In this cohort study that included 1,470 adults with chronic low back pain , patients treated by highly empathetic physicians reported significantly better, clinically relevant outcomes regarding pain, function, and health-related quality of life over 12 months. compared to patients treated by mildly empathetic doctors. Physician empathy was more strongly associated with favorable outcomes than nonpharmacological treatments, opioid therapy, and lumbar spine surgery.
These findings suggest that physician empathy is an important aspect of the physician-patient relationship and was associated with better outcomes among patients with chronic pain.

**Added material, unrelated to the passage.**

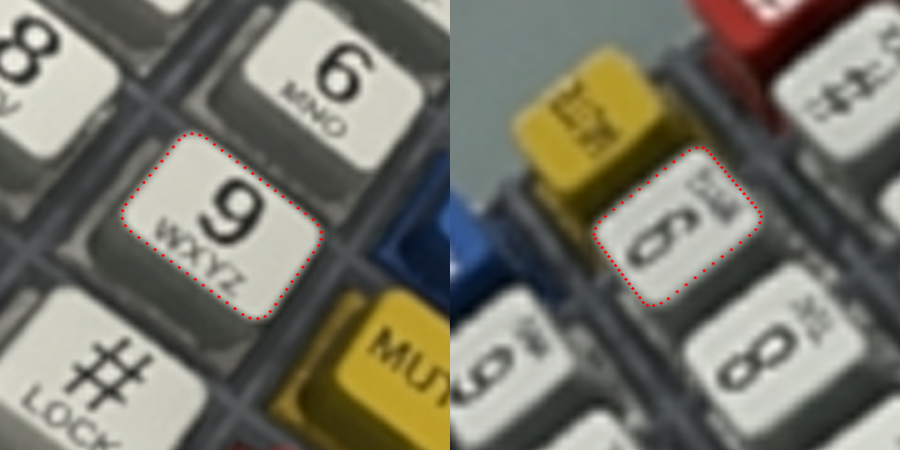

Empathy is an aspect of the doctor-patient relationship that may be particularly important in patients with chronic pain.
Design, environment and participants
This cohort study included adults enrolled in the National Pain Registry for Epidemiologic, Clinical, and Interventional Studies and the National Pain Research Registry. Study dates were April 1, 2016 to July 25, 2023, with up to 12 months of follow-up.
Exposure physician empathy was assessed with the measure of consultation and relational empathy and dichotomized to produce groups of highly empathetic physicians and mildly empathetic physicians .
Main results and measures
Main outcomes were patient-reported pain, function, and health-related quality of life (HRQoL) measured with a numerical rating scale for low back pain intensity, the Roland-Morris Disability Questionnaire for disability. Back-Related and Patient-Reported Outcomes Measurement Information System for HRQoL Deficits Related to Anxiety, Depression, Fatigue, Sleep Disturbances, and Pain Interference.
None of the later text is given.